Let’s step back for a minute and see this story in its context.  We heard it from the beginning of the book of Acts today, but it is also found at the end of the Gospel of Luke. Acts is the sequel to the gospel of Luke and the Ascension is the hinge between them.  Acts 1:1 says that the first book was all about what Jesus began to do and to teach.  That was only the beginning of the ministry.  The gospel contained the acts of Jesus in the flesh and the second book, the Acts of the Apostles, tells the next part of the history, the ways that Jesus’s work goes on beyond his physical embodied presence.

I’m running out of words again, so let me try with a picture.  This is diagram is the work of Richard Rohr.  It is an attempt to show our growing, evolving understanding of God. At the top of the hourglass are expansive ideas of God, probably too big for the human mind to grasp.

At the very center of this diagram is Jesus, the human being. The one we call Jesus existed before the beginning of the creation as part of the Trinity.  Jesus of Nazareth became the Christ, the Annointed One, in his death and resurrection.  The Risen Christ is Jesus, but bigger and beyond Jesus’ individual form and lifetime. Richard Rohr says that that “the Risen Christ is Jesus released from all space/time restrictions.  He is beyond space, beyond time.  He includes all of the spiritual and the physical world, reconciled within himself.”[6]

The physical Jesus no longer dwells among us, but he lives in us through his teachings and the habits of his which we have adopted as our own.  The physical Jesus was limited to first century Palestine, but the Holy Spirit is present in all times and places.  The physical Jesus was continually inviting his disciples to join him on mission.  And here, at the time of the Ascension, he does that one last time, saying “You shall be my witnesses to the ends of the earth.”  They will pick up the story, the story which begins to be told in the Acts of the Apostles, the story of the work of the Spirit carried out by human beings.  That is the story that you and I are invited into, the epic story which we are already part of, as the hands and feet of Jesus. 

Many of you know much more about opera than I do.  You probably know the history of Puccini’s Turandot.  Puccini is the composer of La Boheme and Madame Butterfly.
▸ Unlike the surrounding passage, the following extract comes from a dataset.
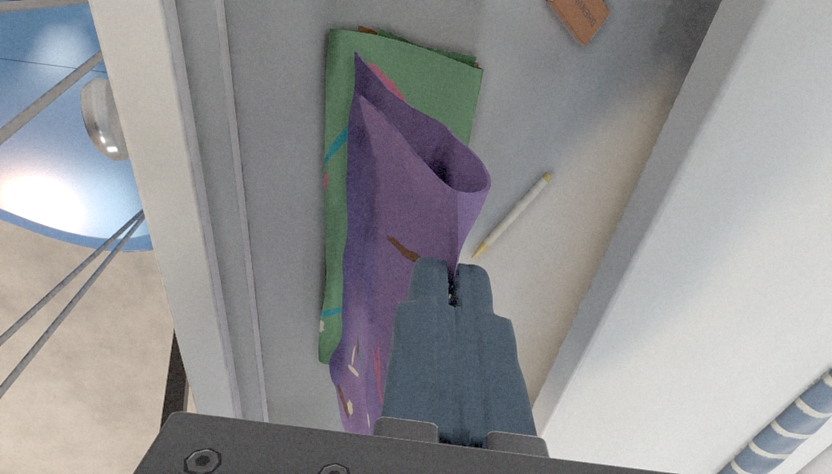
In 1922, he was suffering with cancer, but still working on his opera Turandot. Many people urged him to rest, thinking that he couldn't possibly finish it anyway. When his illness worsened Puccini wrote to his students, "If I don't finish Turandot I want you to finish it for me".   Then came the fateful day in 1924 when Puccini went to Brussels for treatment. He died a few days later.
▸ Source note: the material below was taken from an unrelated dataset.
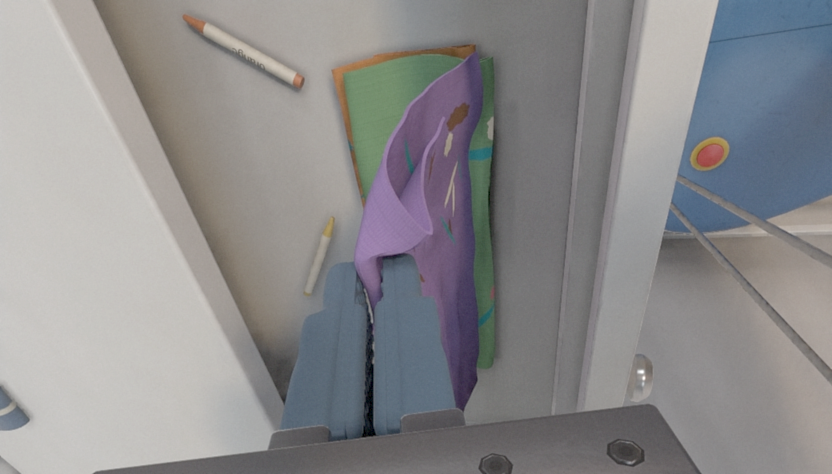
In 1926, the world premiere was performed in the opera house in Italy. It was directed by Puccini's student, Arturo Toscanini. Everything went beautifully until the orchestra reached the point where Puccini was forced to put down his pen.

Toscanini stopped the music, put down his baton, turned to the audience and said, "Here the opera ends, because at this point the maestro died".  The curtain was slowly lowered and the audience departed, lamenting the absence of the composer.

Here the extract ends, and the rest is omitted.